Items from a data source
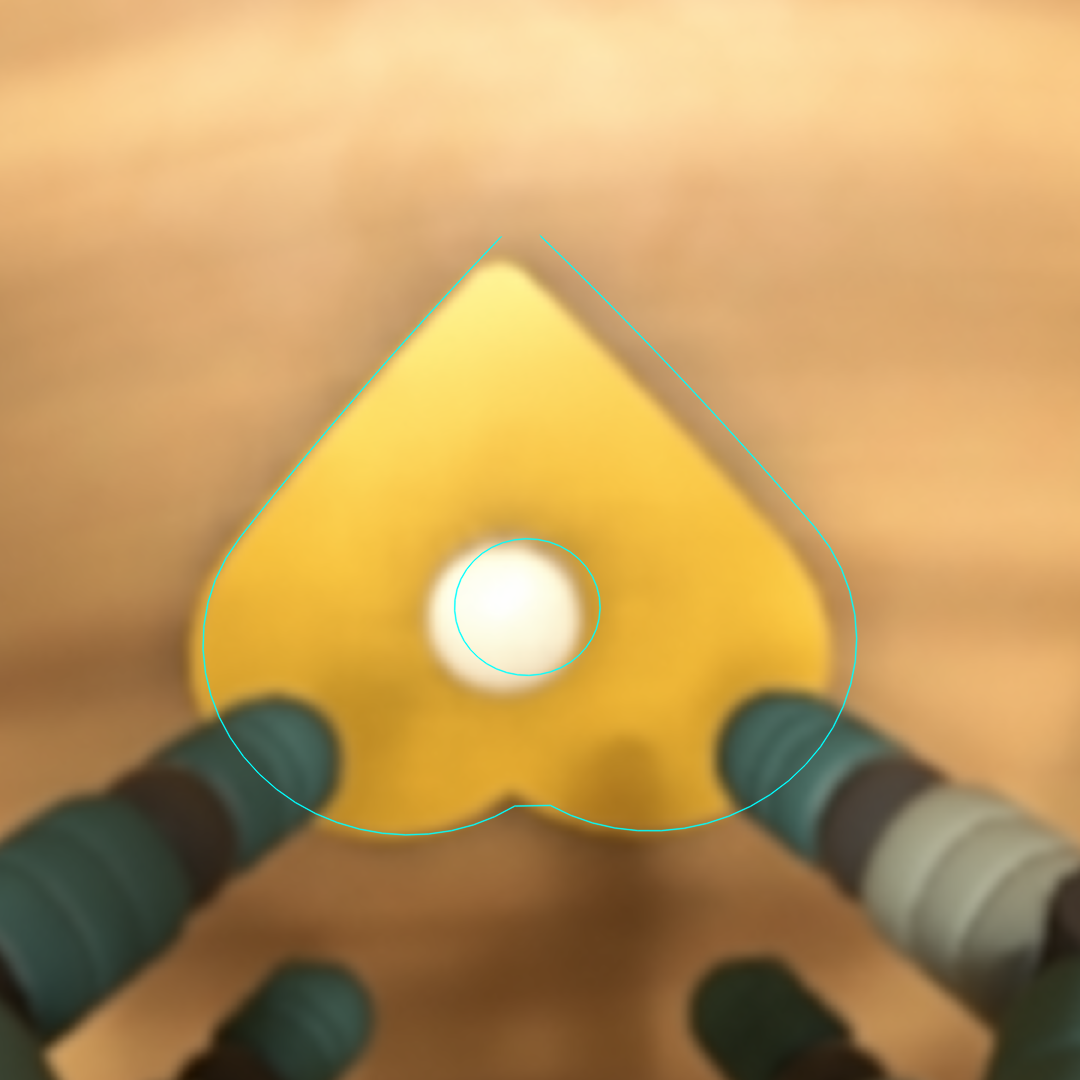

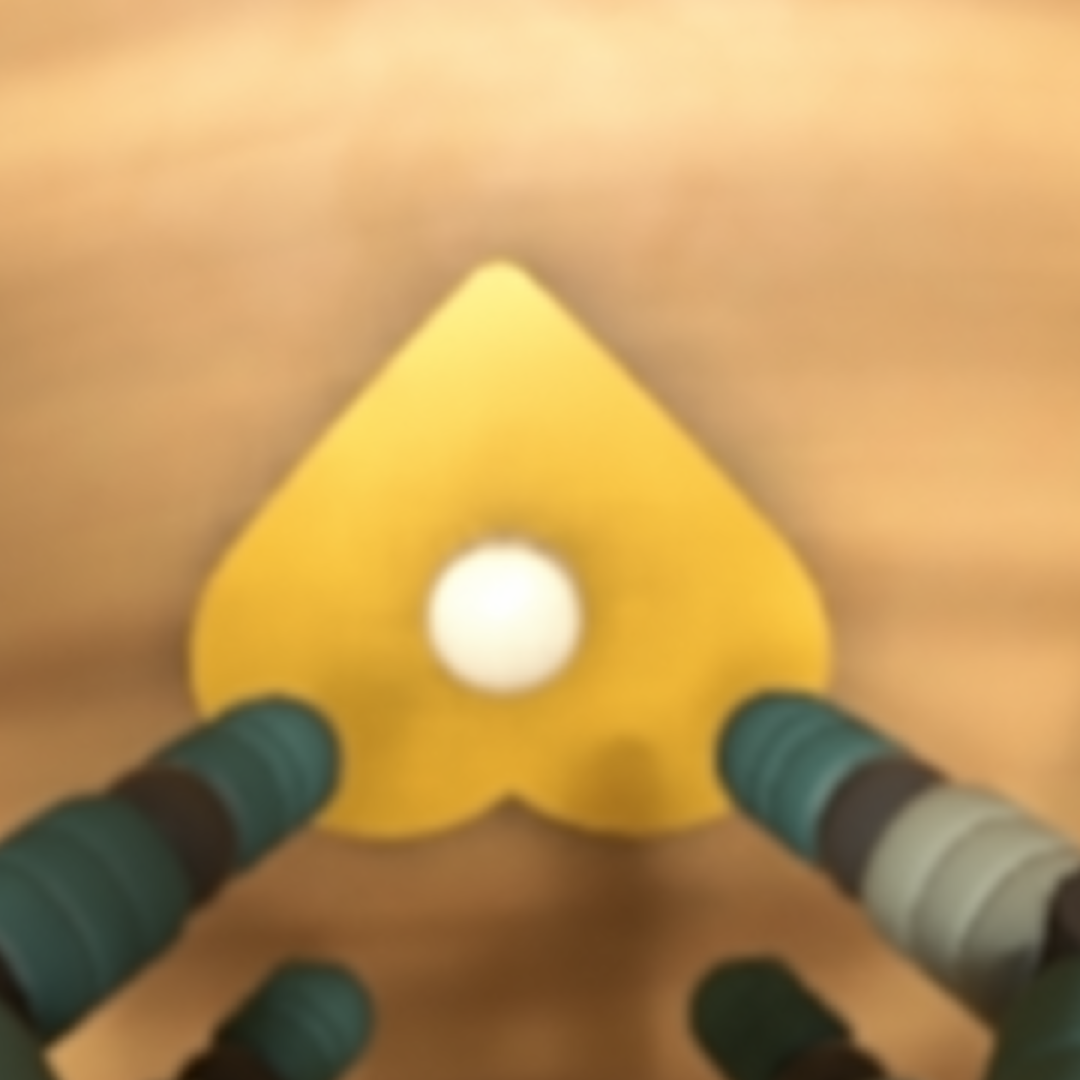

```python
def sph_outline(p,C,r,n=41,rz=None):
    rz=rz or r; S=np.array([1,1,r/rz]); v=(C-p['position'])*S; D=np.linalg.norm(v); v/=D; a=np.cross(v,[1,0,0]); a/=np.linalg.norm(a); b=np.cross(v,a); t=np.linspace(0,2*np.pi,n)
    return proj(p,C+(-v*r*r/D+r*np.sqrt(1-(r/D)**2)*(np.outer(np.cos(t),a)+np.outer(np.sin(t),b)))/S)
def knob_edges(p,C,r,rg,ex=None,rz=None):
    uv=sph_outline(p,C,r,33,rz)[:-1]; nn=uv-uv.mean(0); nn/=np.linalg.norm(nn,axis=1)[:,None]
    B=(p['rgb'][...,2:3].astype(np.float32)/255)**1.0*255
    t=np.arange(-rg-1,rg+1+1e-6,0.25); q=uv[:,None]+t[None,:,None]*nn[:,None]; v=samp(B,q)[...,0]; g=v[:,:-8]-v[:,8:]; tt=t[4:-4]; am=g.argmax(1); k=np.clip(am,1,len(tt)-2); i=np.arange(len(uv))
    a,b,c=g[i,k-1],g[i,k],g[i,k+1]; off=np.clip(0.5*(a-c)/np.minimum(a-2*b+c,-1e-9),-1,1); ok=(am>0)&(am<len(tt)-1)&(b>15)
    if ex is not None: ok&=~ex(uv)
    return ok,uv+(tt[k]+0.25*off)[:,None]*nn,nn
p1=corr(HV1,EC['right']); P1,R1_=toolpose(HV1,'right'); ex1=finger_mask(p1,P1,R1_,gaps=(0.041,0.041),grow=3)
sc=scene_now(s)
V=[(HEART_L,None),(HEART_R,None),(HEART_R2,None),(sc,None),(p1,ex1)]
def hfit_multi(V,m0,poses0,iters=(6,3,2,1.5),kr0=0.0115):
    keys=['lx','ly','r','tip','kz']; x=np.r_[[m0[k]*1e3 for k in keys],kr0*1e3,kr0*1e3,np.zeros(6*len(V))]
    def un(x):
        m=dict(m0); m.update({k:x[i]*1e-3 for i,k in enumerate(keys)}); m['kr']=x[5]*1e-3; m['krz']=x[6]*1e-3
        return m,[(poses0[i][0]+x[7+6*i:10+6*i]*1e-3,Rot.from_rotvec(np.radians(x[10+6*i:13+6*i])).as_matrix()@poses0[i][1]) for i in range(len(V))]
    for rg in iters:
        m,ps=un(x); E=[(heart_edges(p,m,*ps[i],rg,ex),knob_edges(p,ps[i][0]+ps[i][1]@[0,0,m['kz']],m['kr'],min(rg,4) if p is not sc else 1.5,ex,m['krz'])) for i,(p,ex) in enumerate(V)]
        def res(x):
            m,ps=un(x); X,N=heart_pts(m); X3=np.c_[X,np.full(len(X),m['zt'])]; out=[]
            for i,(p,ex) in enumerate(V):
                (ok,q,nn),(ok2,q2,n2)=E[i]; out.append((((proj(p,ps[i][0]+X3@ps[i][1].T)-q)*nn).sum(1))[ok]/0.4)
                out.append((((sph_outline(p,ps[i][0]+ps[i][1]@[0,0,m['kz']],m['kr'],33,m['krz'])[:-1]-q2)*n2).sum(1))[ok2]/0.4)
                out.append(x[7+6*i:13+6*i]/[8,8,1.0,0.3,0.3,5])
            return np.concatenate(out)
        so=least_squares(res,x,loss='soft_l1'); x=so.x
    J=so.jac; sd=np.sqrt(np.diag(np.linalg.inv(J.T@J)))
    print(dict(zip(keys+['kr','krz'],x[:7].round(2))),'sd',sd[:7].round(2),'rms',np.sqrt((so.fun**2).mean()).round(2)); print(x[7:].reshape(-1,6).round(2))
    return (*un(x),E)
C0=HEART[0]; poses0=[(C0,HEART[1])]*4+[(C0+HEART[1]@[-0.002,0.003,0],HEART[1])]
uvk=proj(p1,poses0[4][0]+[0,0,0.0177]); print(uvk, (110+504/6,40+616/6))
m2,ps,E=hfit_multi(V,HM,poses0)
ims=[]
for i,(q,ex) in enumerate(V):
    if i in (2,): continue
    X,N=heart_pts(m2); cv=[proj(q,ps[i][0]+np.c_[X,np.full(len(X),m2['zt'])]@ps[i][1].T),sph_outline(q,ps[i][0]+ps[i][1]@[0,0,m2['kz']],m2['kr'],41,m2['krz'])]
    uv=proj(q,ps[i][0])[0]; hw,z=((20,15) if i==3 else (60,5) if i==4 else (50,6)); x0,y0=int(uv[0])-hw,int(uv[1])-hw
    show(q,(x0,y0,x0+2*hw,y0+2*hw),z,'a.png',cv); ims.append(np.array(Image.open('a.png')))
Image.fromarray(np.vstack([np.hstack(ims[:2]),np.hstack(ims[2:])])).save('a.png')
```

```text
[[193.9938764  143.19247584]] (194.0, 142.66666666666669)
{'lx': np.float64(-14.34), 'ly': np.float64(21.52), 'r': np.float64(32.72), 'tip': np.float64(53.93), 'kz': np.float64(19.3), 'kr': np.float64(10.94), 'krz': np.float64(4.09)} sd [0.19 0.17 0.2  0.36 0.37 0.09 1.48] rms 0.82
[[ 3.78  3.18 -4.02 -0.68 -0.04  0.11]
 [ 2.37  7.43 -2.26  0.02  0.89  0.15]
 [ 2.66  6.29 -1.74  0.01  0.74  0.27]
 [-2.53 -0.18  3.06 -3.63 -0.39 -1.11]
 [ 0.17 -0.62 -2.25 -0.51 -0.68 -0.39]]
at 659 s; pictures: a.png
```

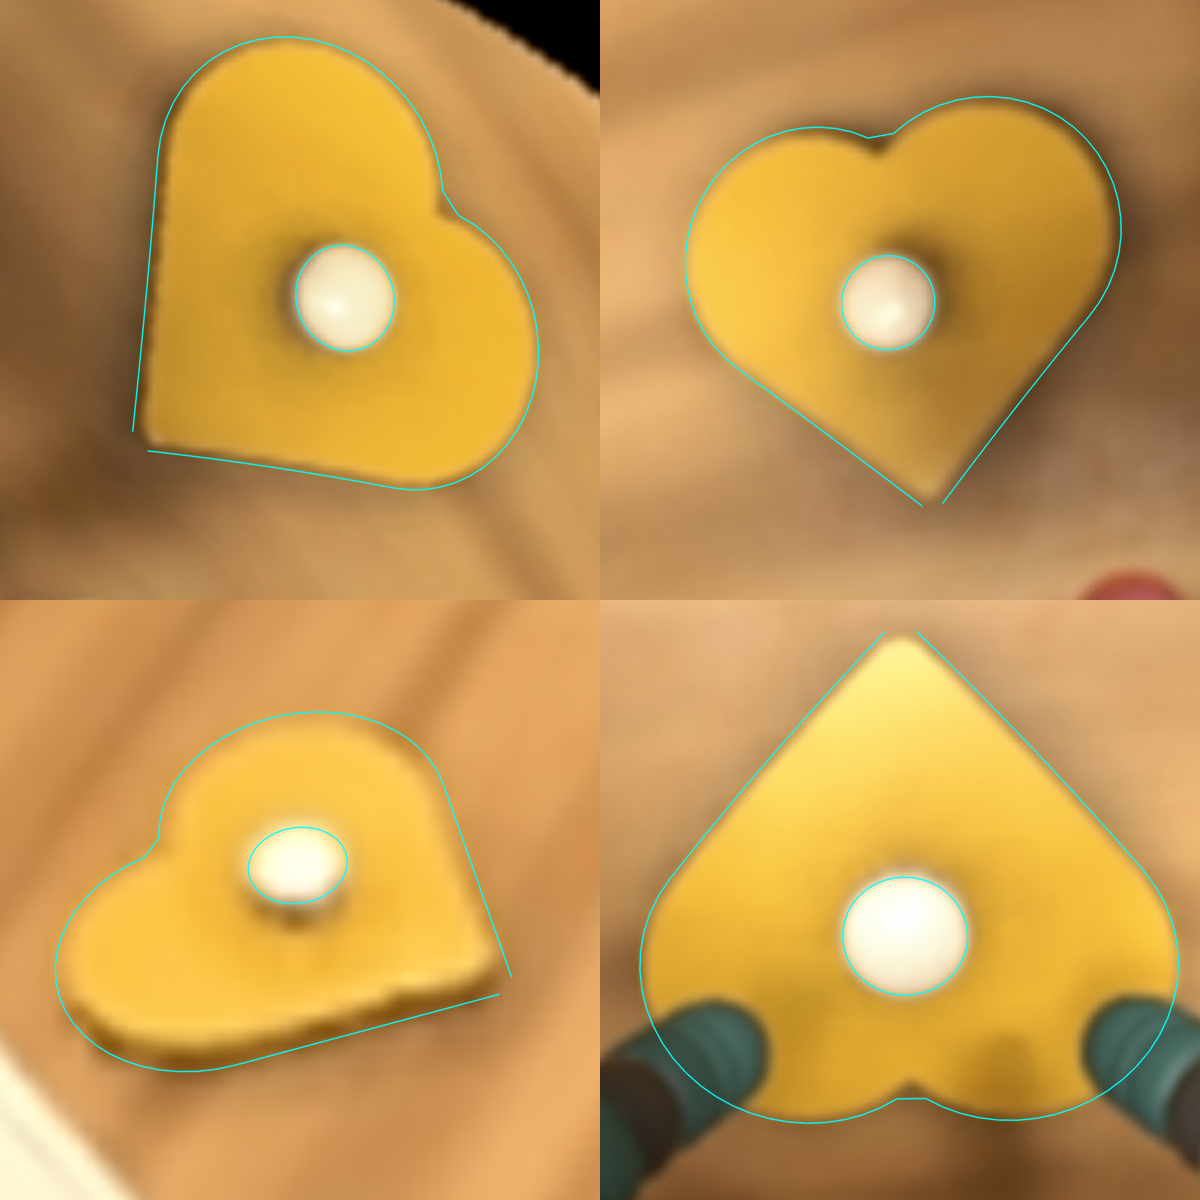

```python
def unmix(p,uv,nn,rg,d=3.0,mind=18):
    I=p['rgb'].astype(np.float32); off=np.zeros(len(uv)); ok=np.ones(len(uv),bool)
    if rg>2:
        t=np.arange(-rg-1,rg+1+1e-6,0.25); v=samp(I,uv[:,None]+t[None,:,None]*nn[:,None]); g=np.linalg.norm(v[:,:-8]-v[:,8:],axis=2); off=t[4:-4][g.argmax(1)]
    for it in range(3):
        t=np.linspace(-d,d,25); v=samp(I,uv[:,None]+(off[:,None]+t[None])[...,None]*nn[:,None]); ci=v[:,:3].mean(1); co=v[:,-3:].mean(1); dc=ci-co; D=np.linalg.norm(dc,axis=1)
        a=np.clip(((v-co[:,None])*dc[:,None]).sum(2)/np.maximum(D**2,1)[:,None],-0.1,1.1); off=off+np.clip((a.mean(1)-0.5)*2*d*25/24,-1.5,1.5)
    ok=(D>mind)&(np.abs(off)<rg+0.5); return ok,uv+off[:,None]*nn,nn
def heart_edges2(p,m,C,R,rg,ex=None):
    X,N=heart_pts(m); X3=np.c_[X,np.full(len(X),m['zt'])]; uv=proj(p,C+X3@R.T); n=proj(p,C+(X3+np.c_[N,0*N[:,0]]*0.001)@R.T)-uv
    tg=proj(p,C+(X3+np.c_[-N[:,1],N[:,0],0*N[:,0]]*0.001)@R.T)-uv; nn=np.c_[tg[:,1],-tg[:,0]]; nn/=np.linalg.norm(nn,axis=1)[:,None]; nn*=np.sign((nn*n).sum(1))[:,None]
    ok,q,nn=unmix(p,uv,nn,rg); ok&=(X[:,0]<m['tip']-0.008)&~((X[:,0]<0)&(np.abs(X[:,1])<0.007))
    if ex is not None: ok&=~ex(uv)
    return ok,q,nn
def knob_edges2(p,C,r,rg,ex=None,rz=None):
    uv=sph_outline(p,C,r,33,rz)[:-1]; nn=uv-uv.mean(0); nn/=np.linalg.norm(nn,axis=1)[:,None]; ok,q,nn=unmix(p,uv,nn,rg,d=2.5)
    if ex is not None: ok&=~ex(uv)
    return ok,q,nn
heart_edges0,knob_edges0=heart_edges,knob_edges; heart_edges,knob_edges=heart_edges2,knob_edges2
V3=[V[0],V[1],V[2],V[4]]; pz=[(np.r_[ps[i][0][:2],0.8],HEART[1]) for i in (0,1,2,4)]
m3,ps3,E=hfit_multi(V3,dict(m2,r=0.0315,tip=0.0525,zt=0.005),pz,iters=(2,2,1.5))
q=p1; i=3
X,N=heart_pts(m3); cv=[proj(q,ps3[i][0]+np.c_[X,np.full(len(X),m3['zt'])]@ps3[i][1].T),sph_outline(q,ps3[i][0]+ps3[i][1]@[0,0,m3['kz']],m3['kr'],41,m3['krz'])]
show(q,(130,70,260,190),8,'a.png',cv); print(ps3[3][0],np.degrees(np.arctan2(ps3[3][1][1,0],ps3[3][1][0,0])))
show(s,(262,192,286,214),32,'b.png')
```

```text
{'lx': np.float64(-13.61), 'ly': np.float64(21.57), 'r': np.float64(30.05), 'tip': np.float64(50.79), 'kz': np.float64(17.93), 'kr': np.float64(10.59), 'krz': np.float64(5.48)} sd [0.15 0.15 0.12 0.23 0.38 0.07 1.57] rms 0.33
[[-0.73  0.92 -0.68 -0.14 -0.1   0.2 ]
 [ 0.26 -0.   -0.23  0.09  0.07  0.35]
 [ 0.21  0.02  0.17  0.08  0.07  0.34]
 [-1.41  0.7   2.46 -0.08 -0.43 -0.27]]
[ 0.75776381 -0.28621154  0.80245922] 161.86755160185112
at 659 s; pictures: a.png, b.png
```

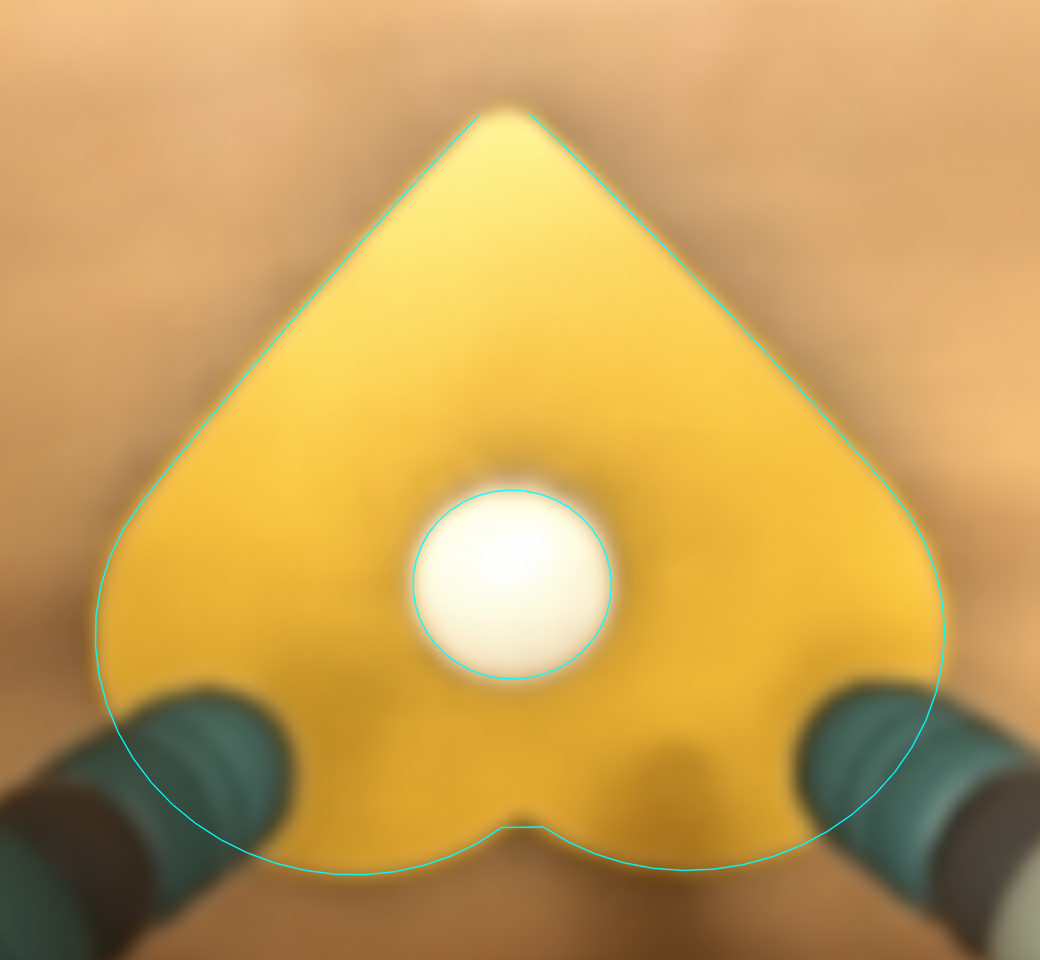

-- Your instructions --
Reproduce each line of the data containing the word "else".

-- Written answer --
        m,ps=un(x); E=[(heart_edges(p,m,*ps[i],rg,ex),knob_edges(p,ps[i][0]+ps[i][1]@[0,0,m['kz']],m['kr'],min(rg,4) if p is not sc else 1.5,ex,m['krz'])) for i,(p,ex) in enumerate(V)]
    uv=proj(q,ps[i][0])[0]; hw,z=((20,15) if i==3 else (60,5) if i==4 else (50,6)); x0,y0=int(uv[0])-hw,int(uv[1])-hw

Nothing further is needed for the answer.